When given a sine value, such as \( \sin x = -\frac{1}{2} \), you can find the corresponding cosine using the Pythagorean identity. This identity is a fundamental relationship among sine and cosine, which states that \[\sin^2 x + \cos^2 x = 1\]This equation allows you to determine one trigonometric function when you know the other. To find \( \cos x \), start by substituting the known sine value into the identity: \(-\left(-\frac{1}{2}\right)^2 + \cos^2 x = 1\). Simplify this equation to: \(\frac{1}{4} + \cos^2 x = 1\). Solve for \(\cos^2 x\) by subtracting \(\frac{1}{4}\) from both sides, resulting in:\[\cos^2 x = \frac{3}{4}\]To find \(\cos x\), take the square root of \(\cos^2 x\), leading to two potential solutions: \(\cos x = \pm \frac{\sqrt{3}}{2}\). However, selecting the correct sign requires understanding the specific quadrant of \(x\).

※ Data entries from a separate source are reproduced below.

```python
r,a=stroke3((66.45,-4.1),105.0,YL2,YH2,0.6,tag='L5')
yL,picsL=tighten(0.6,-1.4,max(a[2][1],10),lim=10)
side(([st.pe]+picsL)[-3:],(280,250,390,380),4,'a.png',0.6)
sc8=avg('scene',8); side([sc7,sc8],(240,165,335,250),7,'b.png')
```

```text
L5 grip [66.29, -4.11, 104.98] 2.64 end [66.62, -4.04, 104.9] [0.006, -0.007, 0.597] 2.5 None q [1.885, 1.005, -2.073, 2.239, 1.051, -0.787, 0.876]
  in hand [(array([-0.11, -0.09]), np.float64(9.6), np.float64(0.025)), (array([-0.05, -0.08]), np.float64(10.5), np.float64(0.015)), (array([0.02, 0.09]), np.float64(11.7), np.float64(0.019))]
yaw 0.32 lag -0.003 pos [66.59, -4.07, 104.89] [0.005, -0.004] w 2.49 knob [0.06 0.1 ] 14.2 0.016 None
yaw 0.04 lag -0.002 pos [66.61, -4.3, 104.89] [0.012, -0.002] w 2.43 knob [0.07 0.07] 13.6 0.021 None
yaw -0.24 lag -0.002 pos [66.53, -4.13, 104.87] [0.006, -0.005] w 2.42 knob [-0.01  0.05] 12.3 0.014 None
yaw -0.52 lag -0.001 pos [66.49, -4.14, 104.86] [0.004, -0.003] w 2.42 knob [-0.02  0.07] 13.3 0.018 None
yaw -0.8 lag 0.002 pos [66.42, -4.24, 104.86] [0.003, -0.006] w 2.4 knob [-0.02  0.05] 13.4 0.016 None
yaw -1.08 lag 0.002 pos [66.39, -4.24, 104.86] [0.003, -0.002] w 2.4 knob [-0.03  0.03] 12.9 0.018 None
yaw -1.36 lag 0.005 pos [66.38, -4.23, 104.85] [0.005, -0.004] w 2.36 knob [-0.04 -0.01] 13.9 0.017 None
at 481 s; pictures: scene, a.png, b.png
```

The sign of trigonometric functions depends on the quadrant in which the angle \(x\) is located. The interval \(x \in [\pi, \frac{3\pi}{2}]\) indicates that \(x\) is in the third quadrant.In this quadrant:

• \(\sin x\) is negative
• \(\cos x\) is also negative
• \(\tan x\), the ratio of \(\sin x\) to \(\cos x\), is positive because a negative divided by a negative is positive.

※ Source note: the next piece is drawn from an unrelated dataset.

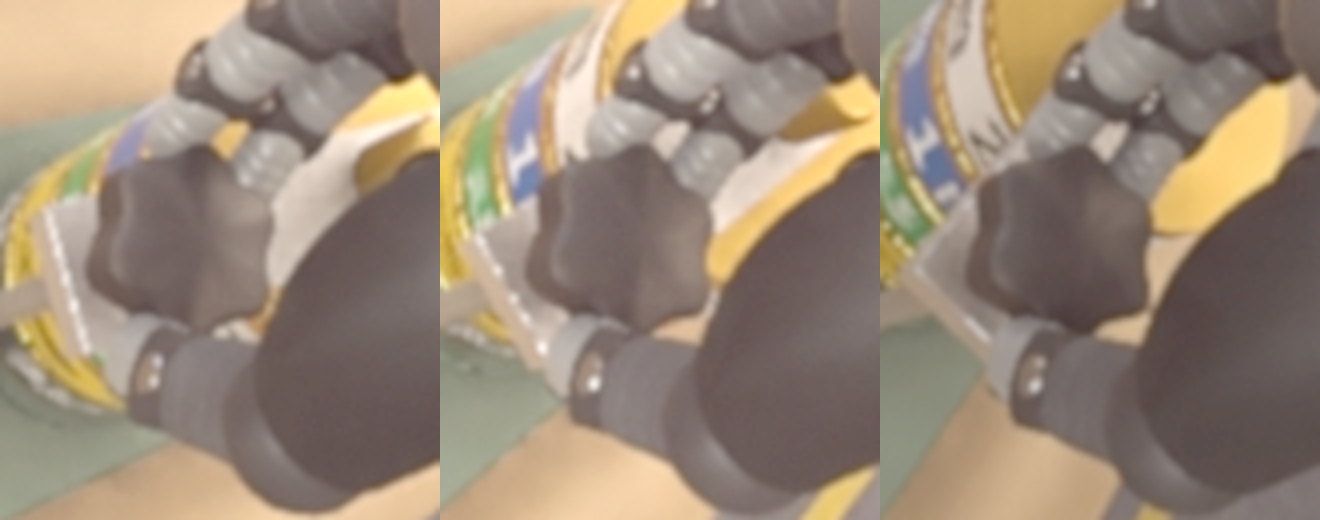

These sign rules guide the correct calculation of \(\cos x\), as described earlier. So, given \(\cos^2 x = \frac{3}{4}\), the negative value \(\cos x = -\frac{\sqrt{3}}{2}\) is chosen. Similarly, using \(\sin x = -\frac{1}{2}\) and \(\cos x = -\frac{\sqrt{3}}{2}\), the tangent can be found as \(\tan x = \frac{1}{\sqrt{3}}\), which simplifies to \(\frac{\sqrt{3}}{3}\). This confirms the positivity of tangent in the third quadrant.

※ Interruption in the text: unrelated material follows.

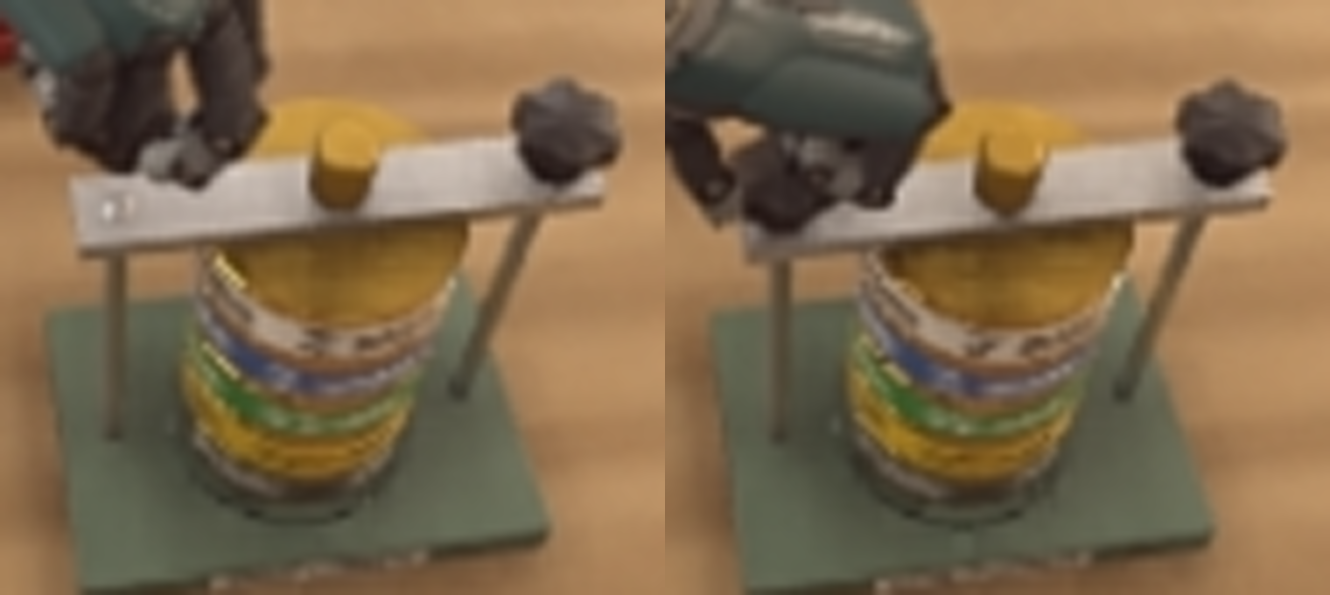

The Pythagorean identity is a crucial tool for solving trigonometric problems, especially when determining unknown trigonometric values from a given one. It builds upon the Pythagorean theorem, linking square measures of sine and cosine to 1, as follows:\[\sin^2 x + \cos^2 x = 1\]When you know one function, like \(\sin x = -\frac{1}{2}\), you can find others by rearranging and substituting into this identity. Squaring \(\sin x\) gives \(\frac{1}{4}\), then setting \(\sin^2 x + \cos^2 x = 1\) implies \(\cos^2 x = 1 - \frac{1}{4} = \frac{3}{4}\). After determining \(\cos^2 x\), take the square root to find \(\cos x\), considering the appropriate sign based on the quadrant. This method exemplifies how fundamental trigonometric identities interconnect and allow for calculating unknown trig functions in various scenarios.